The most acute suffering is that produced by FEAR, and those who
suffer most acutely from fear are YOUNG children.

Who does not remember the intense agony in youth based upon the
superstitious teachings of some foolish older person?

And how many children are made miserable through the hideous fear
that comes from threats and from punishment postponed?

If a man should be whipped incessantly for three or four hours he
would think his tormentor a monster of brutality.

Yet you say to a child:

"I will whip you for that to-morrow."

You sentence that child to hours of the most acute mental
suffering, and if the child be nervous and unusually sensitive,
you may permanently injure its health. ----

Here is a scene unfortunately not rare in this country:

A thin, nervous little boy, perhaps ten years old, was walking
along a suburban street. Suddenly, on turning a corner, he was
confronted by a man, apparently his father.

The child stood trembling. The man, in a voice of cold,
concentrated anger, said:

"Didn't I tell you to come early. You go to the house and WAIT
THERE TILL I COME BACK AND FIX YOU."

The man walked on, to get the drink of beer or whiskey that
should add to his natural cruelty, and the poor child, without a
word, started for home to await the coming punishment.

No more cruel treatment was ever endured by any human being than
the punishment inflicted by that thoughtless man on the nervous,
helpless child placed in his power.

Later, of course, there followed the punishment; a huge, powerful
man striking repeatedly the delicate body of the child,
emphasizing the brutality of his blows with more brutal words,
and feeling when it was over that he had gloriously done his duty
as a typical American father.

Of course, the actual brutal beating was only a small part of the
child's ordeal.

The most horrible part was the waiting for the punishment. No
man in the death cell ever suffered more than thousands of
children suffer every day waiting for the brutality which is to
exemplify our savage notions concerning the education of
children.

If such a monstrous parody on a father should be met in some
lonely wood by a huge gorilla and treated as that father treats
his own son, he would complain bitterly of the gorilla's
ferocity. Yet it would not equal in any way his own brutal and
less excusable cruelty. ----

If a parent says that he cannot bring up his children and control
them without beating them, you may say to that parent:

You never struck a child in your life except when you were angry,
and you would not have dared to strike it if it had been of your
own size.

Children born of decent parents can be brought up, and ARE
brought up, without beatings, and if yours are a different kind
of children it is a reflection on YOU, and on your whole brood
and family.

The poor, ignorant hen can teach its young ones to scratch and
hunt worms, and acquire whatever education they need without
hurting them, and a human being should be able to do for his own
as much as a hen can do.



IT IS NATURAL FOR CHILDREN TO BE CRUEL

You have perhaps read that Mrs. Isabelle Bailey, of Palmyra,
N.J., was cruelly tortured by three little girls.
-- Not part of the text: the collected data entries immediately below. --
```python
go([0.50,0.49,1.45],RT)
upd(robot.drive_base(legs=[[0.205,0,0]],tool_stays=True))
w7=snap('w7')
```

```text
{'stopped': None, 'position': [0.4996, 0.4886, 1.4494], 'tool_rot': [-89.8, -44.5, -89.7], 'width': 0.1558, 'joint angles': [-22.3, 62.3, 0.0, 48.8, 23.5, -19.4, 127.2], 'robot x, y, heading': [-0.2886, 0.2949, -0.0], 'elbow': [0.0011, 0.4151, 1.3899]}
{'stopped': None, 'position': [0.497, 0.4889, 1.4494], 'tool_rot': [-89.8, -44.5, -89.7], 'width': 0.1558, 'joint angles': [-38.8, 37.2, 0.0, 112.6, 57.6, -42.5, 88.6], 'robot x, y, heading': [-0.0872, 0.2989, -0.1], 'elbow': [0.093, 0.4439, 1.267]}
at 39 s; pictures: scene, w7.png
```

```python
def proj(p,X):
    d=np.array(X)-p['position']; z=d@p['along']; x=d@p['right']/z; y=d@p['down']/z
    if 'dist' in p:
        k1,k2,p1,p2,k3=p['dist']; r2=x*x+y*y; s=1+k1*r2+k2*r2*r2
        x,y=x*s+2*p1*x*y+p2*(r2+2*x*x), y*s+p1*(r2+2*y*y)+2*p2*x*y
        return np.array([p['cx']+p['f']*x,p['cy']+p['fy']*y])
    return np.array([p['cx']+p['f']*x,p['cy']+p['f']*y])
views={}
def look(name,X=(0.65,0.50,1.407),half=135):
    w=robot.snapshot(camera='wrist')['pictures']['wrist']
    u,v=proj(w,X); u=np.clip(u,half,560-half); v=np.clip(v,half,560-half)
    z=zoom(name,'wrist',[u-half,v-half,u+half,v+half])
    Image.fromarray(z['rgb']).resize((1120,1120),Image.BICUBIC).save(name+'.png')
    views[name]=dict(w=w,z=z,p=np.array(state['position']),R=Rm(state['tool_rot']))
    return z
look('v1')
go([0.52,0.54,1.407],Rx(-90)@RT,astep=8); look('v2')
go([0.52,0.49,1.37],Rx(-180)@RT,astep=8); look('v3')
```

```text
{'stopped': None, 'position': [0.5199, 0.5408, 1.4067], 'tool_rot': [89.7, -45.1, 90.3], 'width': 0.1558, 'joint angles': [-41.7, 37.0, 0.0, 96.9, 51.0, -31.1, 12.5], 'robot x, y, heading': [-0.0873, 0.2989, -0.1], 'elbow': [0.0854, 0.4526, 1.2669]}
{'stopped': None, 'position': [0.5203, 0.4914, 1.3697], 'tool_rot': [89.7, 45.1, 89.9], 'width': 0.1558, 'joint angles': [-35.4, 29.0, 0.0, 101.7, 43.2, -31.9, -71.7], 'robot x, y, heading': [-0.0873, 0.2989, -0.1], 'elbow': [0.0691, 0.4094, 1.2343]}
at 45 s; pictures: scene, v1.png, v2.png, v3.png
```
The unfortunate woman was eighty-five years old, paralyzed, and
confined to her bed.

The three children, two of them eight and one eleven years old,
tormented the poor woman in a brutal manner, of which details
shall not be published here.

The helpless woman ultimately died, and the children were charged
with murder. ----

This horrible story is mentioned in the hope of concentrating the
minds of mothers and fathers on the fact that children are
naturally more cruel, more vicious, than grown people.

The children mentioned in this case were, perhaps, abnormal and
unusual monstrosities. But they serve to illustrate the fact
that infancy and childhood duplicate, in the individual, the
primitive animal life on earth.

Many children are brutally punished and ruined for life because
ignorant parents imagine that childhood is naturally pure and
innocent and good, and that a child which misbehaves must be
abnormally wicked.

If parents knew more about the physical and mental development of
their children, they would be better fitted to have charge of
them. ----

It is a fact taught by embryology that the human body before its
birth passes through numerous stages of development which
correspond exactly with the lower forms of animal life.
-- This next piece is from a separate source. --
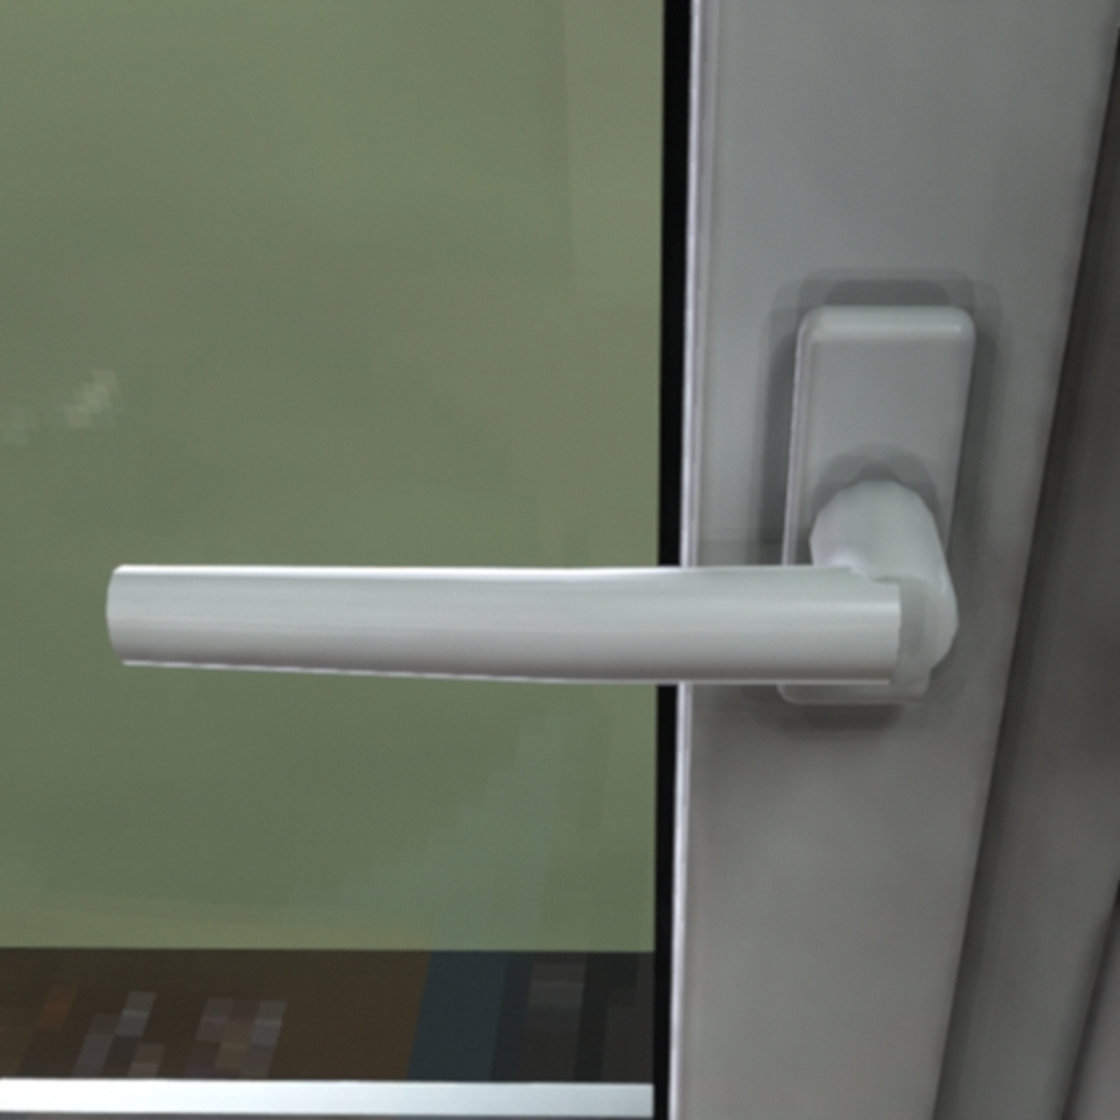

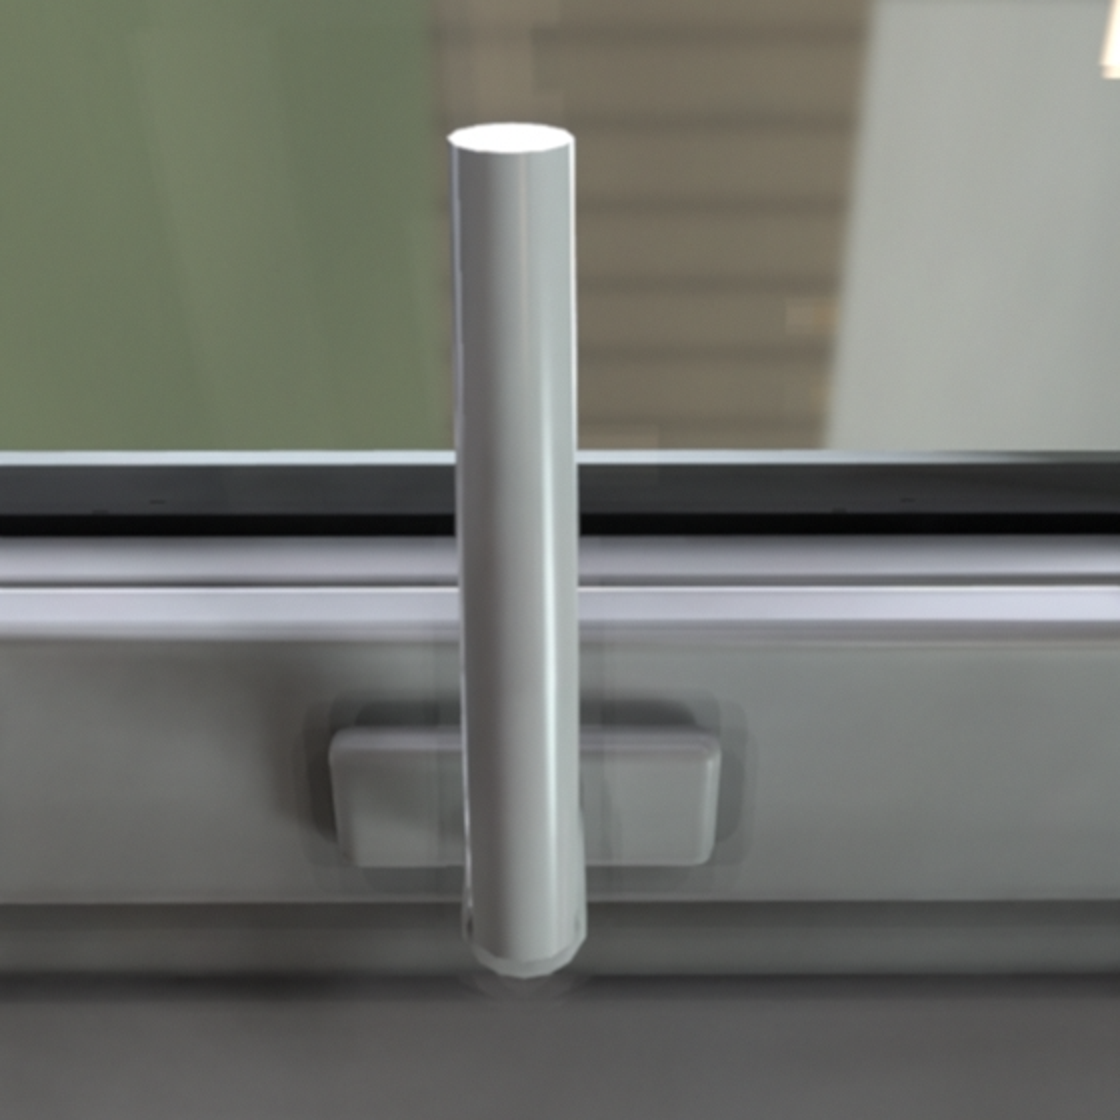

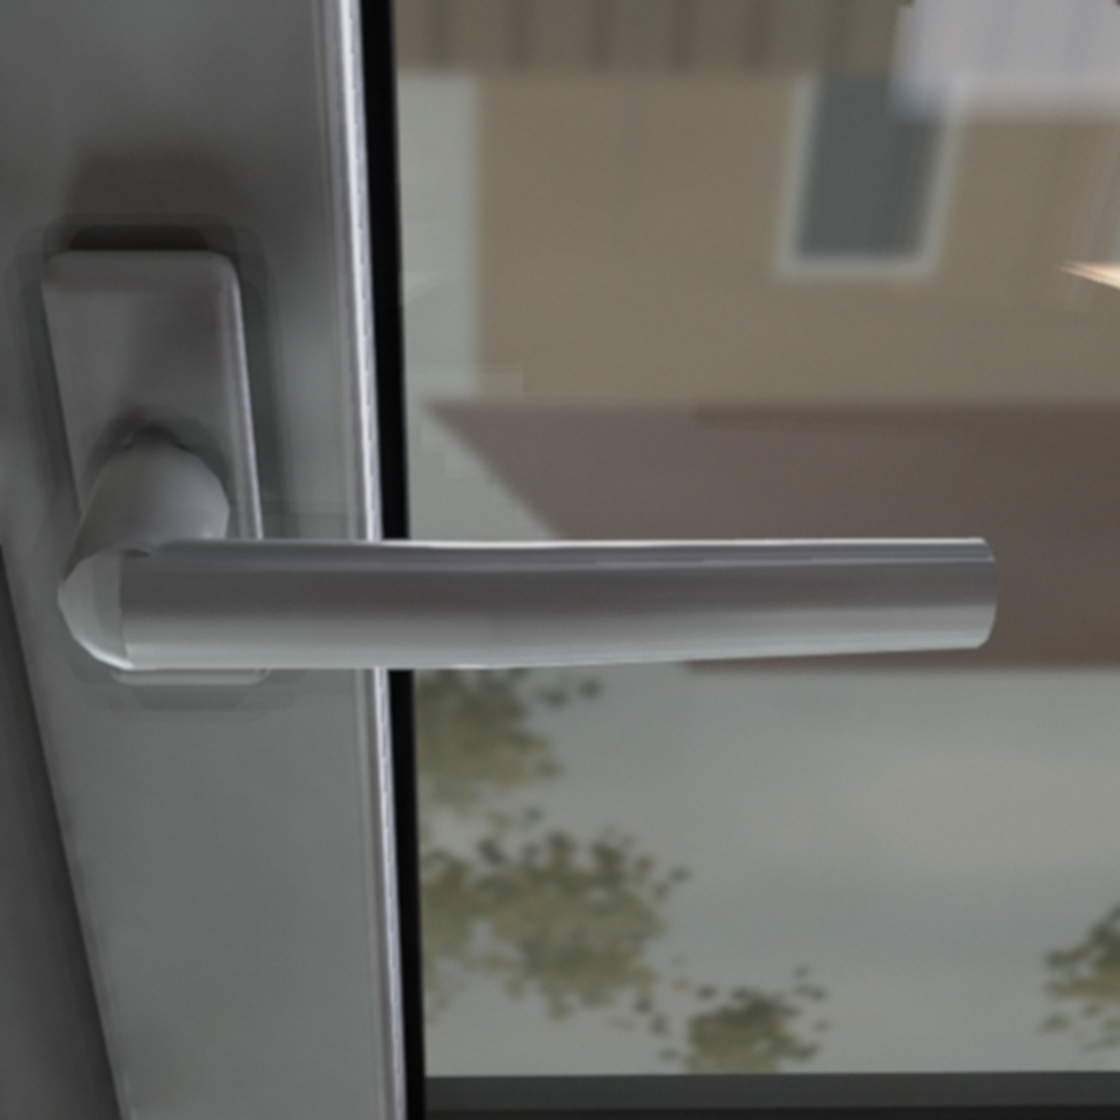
After birth the child develops MENTALLY in the same way, passing
through inferior mental stages and reaching a state of
benevolence, honesty, truthfulness and self-restraint only as a
result of long education and wise control.

A perfectly truthful child probably never existed. All childish
races of savages are incessant liars and thieves. All children
passing through the primitive stages of mental development are
naturally given to deception, and even to theft, especially when
they are frightened by the consequences of truth, and when things
which they desire are denied them.

All children are cruel--and there is no greater brutality than
confiding a helpless animal to the tender mercies of a young
child.

There may be a few exceptions, but they are very rare, and there
is no reason why parents should expect their particular children
to be the exceptions.

You may see a man of mature age, kind-hearted, absolutely
benevolent and just. And you may learn that when he was a baby
he bit his nurse, lied, and was cruel to animals and to other
children.

But parents are stupidly egotistical, and believe that their
pretty children ought to be born morally perfect.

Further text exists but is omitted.